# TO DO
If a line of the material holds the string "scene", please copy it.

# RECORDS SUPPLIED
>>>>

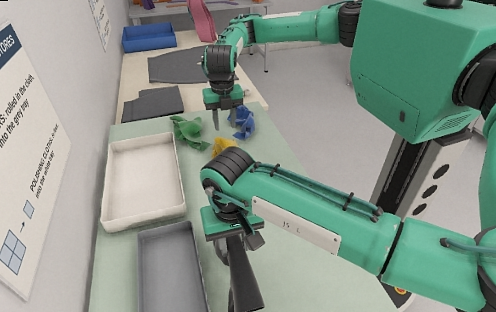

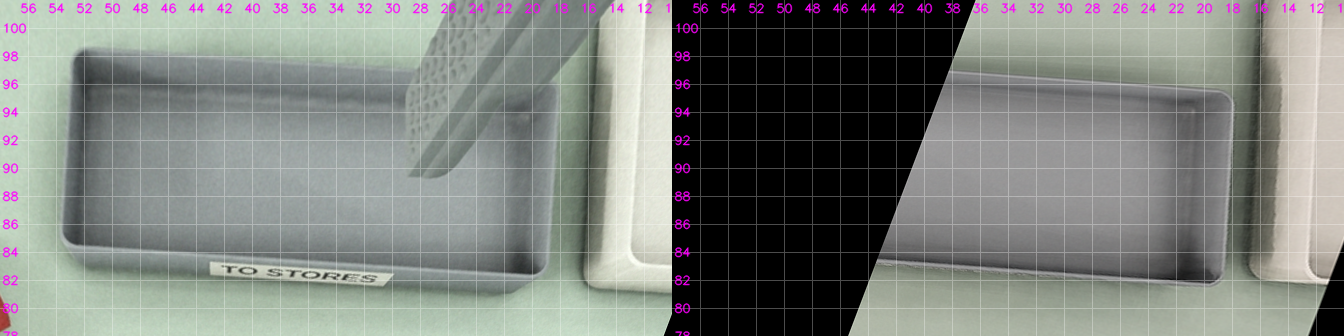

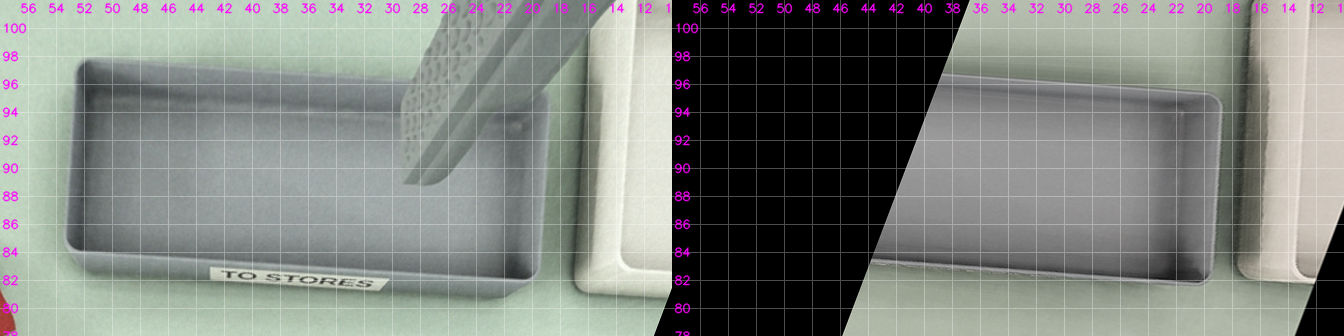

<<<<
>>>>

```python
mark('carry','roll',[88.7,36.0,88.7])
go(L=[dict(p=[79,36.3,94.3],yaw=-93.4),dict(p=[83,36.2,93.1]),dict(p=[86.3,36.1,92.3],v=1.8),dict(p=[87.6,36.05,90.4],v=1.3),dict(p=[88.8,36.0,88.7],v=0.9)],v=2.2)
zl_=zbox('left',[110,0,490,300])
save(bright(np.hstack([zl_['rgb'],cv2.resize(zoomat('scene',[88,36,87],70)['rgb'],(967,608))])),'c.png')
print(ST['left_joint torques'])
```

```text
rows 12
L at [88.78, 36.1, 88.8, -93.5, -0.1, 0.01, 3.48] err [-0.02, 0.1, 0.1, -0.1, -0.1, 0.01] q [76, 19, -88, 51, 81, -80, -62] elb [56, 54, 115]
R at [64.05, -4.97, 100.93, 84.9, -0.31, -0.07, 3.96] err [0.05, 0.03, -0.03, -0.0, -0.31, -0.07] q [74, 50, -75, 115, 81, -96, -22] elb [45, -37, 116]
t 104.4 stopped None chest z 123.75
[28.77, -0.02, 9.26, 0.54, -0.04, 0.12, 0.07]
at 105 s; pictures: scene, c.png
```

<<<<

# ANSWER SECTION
save(bright(np.hstack([zl_['rgb'],cv2.resize(zoomat('scene',[88,36,87],70)['rgb'],(967,608))])),'c.png')
at 105 s; pictures: scene, c.png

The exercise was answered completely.